Image source: Getty Images
Having shares to build a growing passive income stream is the name of the game for many investors. In my portfolio I have a diminutive handful of dividend stocks, which I intend to keep until retiring, and maybe even outside of it.
Here are three of them, which I think is worth considering.
Betting on gold and copper
. Blackrock World Mining Trust (LSE: BRWM) does exactly what he says on the can (intended word game). It is investment trust led by Blackrock This invests in global mining actions.
There are a few things that I think really attractive in this. First of all, managers have a lot of freedom. They can of course invest anywhere in the possibility of extraction, regardless of whether it is a lithium in Chile, copper in Congo, or gold here and uranium. But they can also invest in miners who are not on the stock exchange, as well as in corporate bonds.
Today, trust has a huge 31% weight in relation to gold, the price of which increases due to unstable geopolitics, the ballooning of sovereign debts and stubborn high inflation.

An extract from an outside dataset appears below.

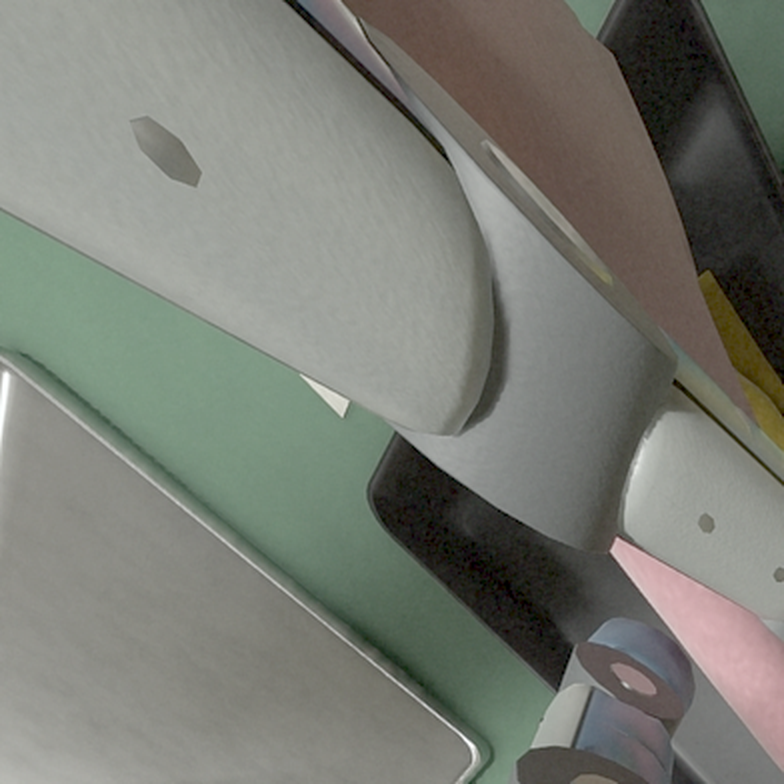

I am stubborn in terms of yellow metal in a long term, so it gives my portfolio exposure. Top Golins, which he holds, embrace Mines Agnico EagleIN Kinross goldAND Newmont.
Blackrock World Mining also has a high weighing of copper (almost 24%). The transition of energy (EV consumes up to four times more copper than gasoline cars) and the raise in data centers needed for artificial intelligence should still cause a huge demand for copper. Trust has Red River AND OSHwhich are vast copper players.
Of course there is a risk. Any grave global slowdown would focus on the prices of goods, exerting pressure on the trust themselves. Indeed, copper is often called “Dr. Copper” because its price reflects the health of the global economy. Therefore, sudden dropping of demand in China is a risk.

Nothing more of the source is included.